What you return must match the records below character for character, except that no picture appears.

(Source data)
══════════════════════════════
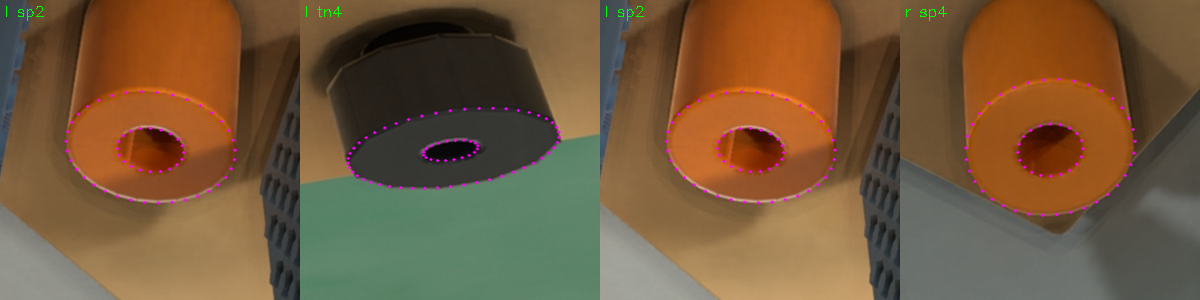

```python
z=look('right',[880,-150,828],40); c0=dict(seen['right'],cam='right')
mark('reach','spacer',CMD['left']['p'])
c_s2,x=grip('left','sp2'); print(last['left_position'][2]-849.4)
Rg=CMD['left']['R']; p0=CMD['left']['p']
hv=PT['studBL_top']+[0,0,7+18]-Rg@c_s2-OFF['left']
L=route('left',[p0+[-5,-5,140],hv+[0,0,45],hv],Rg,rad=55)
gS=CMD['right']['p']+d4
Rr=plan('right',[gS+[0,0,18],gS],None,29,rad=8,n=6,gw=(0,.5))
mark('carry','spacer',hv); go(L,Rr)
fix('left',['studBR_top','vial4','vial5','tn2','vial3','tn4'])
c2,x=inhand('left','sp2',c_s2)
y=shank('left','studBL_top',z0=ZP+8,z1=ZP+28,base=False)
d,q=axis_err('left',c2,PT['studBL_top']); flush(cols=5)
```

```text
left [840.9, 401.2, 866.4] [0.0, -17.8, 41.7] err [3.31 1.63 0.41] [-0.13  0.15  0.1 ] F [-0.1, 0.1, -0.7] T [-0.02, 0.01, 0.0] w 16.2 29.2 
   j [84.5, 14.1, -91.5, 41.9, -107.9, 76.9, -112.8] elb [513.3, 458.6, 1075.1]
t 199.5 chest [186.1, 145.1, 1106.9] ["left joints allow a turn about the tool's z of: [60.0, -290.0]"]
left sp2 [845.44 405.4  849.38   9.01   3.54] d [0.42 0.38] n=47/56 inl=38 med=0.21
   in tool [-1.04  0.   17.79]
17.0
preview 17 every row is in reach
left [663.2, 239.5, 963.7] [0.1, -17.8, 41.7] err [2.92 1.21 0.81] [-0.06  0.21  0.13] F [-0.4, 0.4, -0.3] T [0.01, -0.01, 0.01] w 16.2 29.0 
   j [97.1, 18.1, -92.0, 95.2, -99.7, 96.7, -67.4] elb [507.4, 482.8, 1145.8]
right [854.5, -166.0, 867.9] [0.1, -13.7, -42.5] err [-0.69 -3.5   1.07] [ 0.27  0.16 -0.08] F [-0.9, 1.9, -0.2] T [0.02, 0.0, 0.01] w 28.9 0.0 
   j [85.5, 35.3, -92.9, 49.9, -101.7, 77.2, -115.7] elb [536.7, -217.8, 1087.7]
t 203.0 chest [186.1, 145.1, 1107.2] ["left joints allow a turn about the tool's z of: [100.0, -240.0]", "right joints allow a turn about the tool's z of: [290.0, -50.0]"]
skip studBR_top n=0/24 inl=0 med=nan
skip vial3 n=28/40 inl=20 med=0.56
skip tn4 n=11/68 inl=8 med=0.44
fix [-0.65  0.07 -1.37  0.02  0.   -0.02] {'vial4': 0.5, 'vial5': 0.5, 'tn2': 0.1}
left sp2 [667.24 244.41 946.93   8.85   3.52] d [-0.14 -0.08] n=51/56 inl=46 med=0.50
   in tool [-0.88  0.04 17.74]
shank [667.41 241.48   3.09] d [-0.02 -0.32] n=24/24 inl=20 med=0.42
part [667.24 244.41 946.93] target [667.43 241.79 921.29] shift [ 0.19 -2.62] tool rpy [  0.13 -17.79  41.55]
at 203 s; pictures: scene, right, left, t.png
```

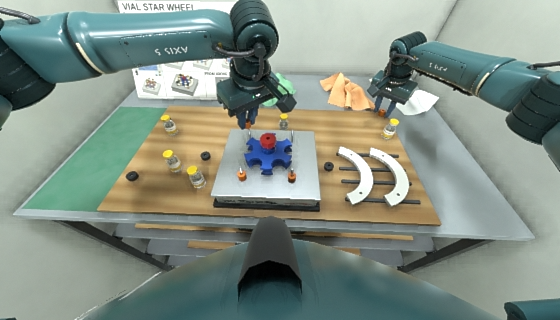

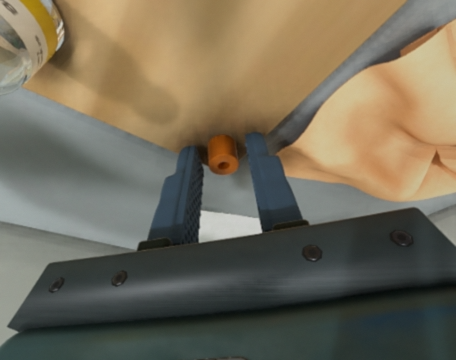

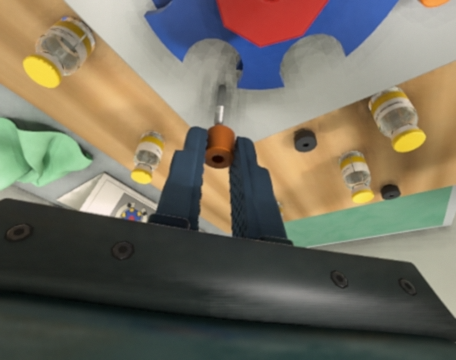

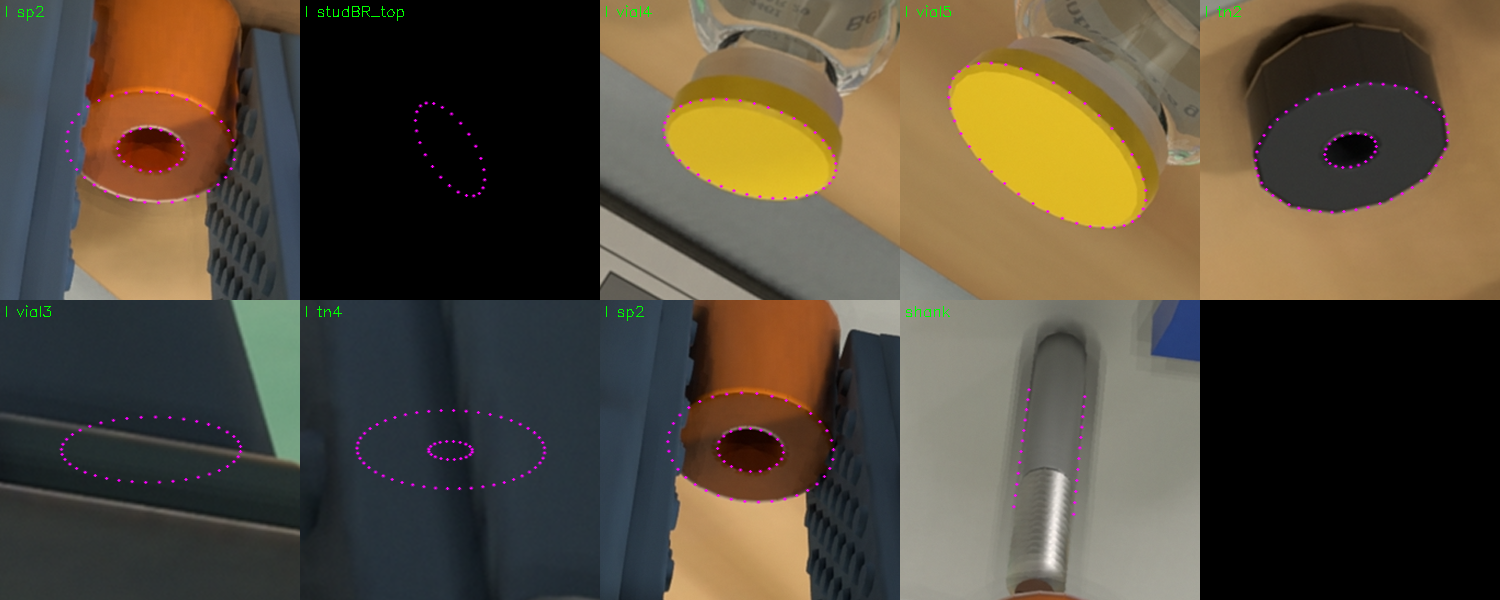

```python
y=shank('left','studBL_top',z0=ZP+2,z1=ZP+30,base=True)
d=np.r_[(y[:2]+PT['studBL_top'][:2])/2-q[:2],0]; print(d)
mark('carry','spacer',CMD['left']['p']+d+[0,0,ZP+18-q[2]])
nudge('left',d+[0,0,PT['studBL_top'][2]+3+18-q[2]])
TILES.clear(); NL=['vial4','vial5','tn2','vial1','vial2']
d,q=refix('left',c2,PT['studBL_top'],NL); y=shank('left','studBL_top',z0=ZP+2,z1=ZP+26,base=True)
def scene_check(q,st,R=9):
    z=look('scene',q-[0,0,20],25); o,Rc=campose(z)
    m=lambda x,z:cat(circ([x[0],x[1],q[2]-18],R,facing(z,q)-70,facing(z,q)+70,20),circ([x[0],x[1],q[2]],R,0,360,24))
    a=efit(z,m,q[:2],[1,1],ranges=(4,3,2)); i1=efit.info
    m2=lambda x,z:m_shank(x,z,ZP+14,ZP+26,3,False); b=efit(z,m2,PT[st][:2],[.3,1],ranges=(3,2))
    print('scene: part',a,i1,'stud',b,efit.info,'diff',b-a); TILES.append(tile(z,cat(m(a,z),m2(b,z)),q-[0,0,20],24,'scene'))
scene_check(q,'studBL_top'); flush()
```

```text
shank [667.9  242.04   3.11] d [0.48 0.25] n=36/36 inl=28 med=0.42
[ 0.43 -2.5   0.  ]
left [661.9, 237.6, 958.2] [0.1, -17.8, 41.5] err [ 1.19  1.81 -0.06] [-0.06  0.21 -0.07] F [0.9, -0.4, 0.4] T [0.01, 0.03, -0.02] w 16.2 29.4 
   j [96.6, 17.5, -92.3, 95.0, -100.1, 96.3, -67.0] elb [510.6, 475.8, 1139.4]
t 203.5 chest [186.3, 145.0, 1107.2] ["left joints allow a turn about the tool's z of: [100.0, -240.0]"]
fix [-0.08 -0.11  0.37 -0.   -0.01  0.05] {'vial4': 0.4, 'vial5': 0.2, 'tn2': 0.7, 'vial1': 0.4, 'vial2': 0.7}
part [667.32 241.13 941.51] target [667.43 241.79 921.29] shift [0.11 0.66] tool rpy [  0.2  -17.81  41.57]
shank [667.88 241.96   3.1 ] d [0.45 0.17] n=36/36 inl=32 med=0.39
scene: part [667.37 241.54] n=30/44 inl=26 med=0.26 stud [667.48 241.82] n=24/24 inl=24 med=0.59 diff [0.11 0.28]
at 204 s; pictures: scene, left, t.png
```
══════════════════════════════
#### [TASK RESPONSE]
```python
z=look('right',[880,-150,828],40); c0=dict(seen['right'],cam='right')
mark('reach','spacer',CMD['left']['p'])
c_s2,x=grip('left','sp2'); print(last['left_position'][2]-849.4)
Rg=CMD['left']['R']; p0=CMD['left']['p']
hv=PT['studBL_top']+[0,0,7+18]-Rg@c_s2-OFF['left']
L=route('left',[p0+[-5,-5,140],hv+[0,0,45],hv],Rg,rad=55)
gS=CMD['right']['p']+d4
Rr=plan('right',[gS+[0,0,18],gS],None,29,rad=8,n=6,gw=(0,.5))
mark('carry','spacer',hv); go(L,Rr)
fix('left',['studBR_top','vial4','vial5','tn2','vial3','tn4'])
c2,x=inhand('left','sp2',c_s2)
y=shank('left','studBL_top',z0=ZP+8,z1=ZP+28,base=False)
d,q=axis_err('left',c2,PT['studBL_top']); flush(cols=5)
```

```text
left [840.9, 401.2, 866.4] [0.0, -17.8, 41.7] err [3.31 1.63 0.41] [-0.13  0.15  0.1 ] F [-0.1, 0.1, -0.7] T [-0.02, 0.01, 0.0] w 16.2 29.2 
   j [84.5, 14.1, -91.5, 41.9, -107.9, 76.9, -112.8] elb [513.3, 458.6, 1075.1]
t 199.5 chest [186.1, 145.1, 1106.9] ["left joints allow a turn about the tool's z of: [60.0, -290.0]"]
left sp2 [845.44 405.4  849.38   9.01   3.54] d [0.42 0.38] n=47/56 inl=38 med=0.21
   in tool [-1.04  0.   17.79]
17.0
preview 17 every row is in reach
left [663.2, 239.5, 963.7] [0.1, -17.8, 41.7] err [2.92 1.21 0.81] [-0.06  0.21  0.13] F [-0.4, 0.4, -0.3] T [0.01, -0.01, 0.01] w 16.2 29.0 
   j [97.1, 18.1, -92.0, 95.2, -99.7, 96.7, -67.4] elb [507.4, 482.8, 1145.8]
right [854.5, -166.0, 867.9] [0.1, -13.7, -42.5] err [-0.69 -3.5   1.07] [ 0.27  0.16 -0.08] F [-0.9, 1.9, -0.2] T [0.02, 0.0, 0.01] w 28.9 0.0 
   j [85.5, 35.3, -92.9, 49.9, -101.7, 77.2, -115.7] elb [536.7, -217.8, 1087.7]
t 203.0 chest [186.1, 145.1, 1107.2] ["left joints allow a turn about the tool's z of: [100.0, -240.0]", "right joints allow a turn about the tool's z of: [290.0, -50.0]"]
skip studBR_top n=0/24 inl=0 med=nan
skip vial3 n=28/40 inl=20 med=0.56
skip tn4 n=11/68 inl=8 med=0.44
fix [-0.65  0.07 -1.37  0.02  0.   -0.02] {'vial4': 0.5, 'vial5': 0.5, 'tn2': 0.1}
left sp2 [667.24 244.41 946.93   8.85   3.52] d [-0.14 -0.08] n=51/56 inl=46 med=0.50
   in tool [-0.88  0.04 17.74]
shank [667.41 241.48   3.09] d [-0.02 -0.32] n=24/24 inl=20 med=0.42
part [667.24 244.41 946.93] target [667.43 241.79 921.29] shift [ 0.19 -2.62] tool rpy [  0.13 -17.79  41.55]
at 203 s; pictures: scene, right, left, t.png
```





```python
y=shank('left','studBL_top',z0=ZP+2,z1=ZP+30,base=True)
d=np.r_[(y[:2]+PT['studBL_top'][:2])/2-q[:2],0]; print(d)
mark('carry','spacer',CMD['left']['p']+d+[0,0,ZP+18-q[2]])
nudge('left',d+[0,0,PT['studBL_top'][2]+3+18-q[2]])
TILES.clear(); NL=['vial4','vial5','tn2','vial1','vial2']
d,q=refix('left',c2,PT['studBL_top'],NL); y=shank('left','studBL_top',z0=ZP+2,z1=ZP+26,base=True)
def scene_check(q,st,R=9):
    z=look('scene',q-[0,0,20],25); o,Rc=campose(z)
    m=lambda x,z:cat(circ([x[0],x[1],q[2]-18],R,facing(z,q)-70,facing(z,q)+70,20),circ([x[0],x[1],q[2]],R,0,360,24))
    a=efit(z,m,q[:2],[1,1],ranges=(4,3,2)); i1=efit.info
    m2=lambda x,z:m_shank(x,z,ZP+14,ZP+26,3,False); b=efit(z,m2,PT[st][:2],[.3,1],ranges=(3,2))
    print('scene: part',a,i1,'stud',b,efit.info,'diff',b-a); TILES.append(tile(z,cat(m(a,z),m2(b,z)),q-[0,0,20],24,'scene'))
scene_check(q,'studBL_top'); flush()
```

```text
shank [667.9  242.04   3.11] d [0.48 0.25] n=36/36 inl=28 med=0.42
[ 0.43 -2.5   0.  ]
left [661.9, 237.6, 958.2] [0.1, -17.8, 41.5] err [ 1.19  1.81 -0.06] [-0.06  0.21 -0.07] F [0.9, -0.4, 0.4] T [0.01, 0.03, -0.02] w 16.2 29.4 
   j [96.6, 17.5, -92.3, 95.0, -100.1, 96.3, -67.0] elb [510.6, 475.8, 1139.4]
t 203.5 chest [186.3, 145.0, 1107.2] ["left joints allow a turn about the tool's z of: [100.0, -240.0]"]
fix [-0.08 -0.11  0.37 -0.   -0.01  0.05] {'vial4': 0.4, 'vial5': 0.2, 'tn2': 0.7, 'vial1': 0.4, 'vial2': 0.7}
part [667.32 241.13 941.51] target [667.43 241.79 921.29] shift [0.11 0.66] tool rpy [  0.2  -17.81  41.57]
shank [667.88 241.96   3.1 ] d [0.45 0.17] n=36/36 inl=32 med=0.39
scene: part [667.37 241.54] n=30/44 inl=26 med=0.26 stud [667.48 241.82] n=24/24 inl=24 med=0.59 diff [0.11 0.28]
at 204 s; pictures: scene, left, t.png
```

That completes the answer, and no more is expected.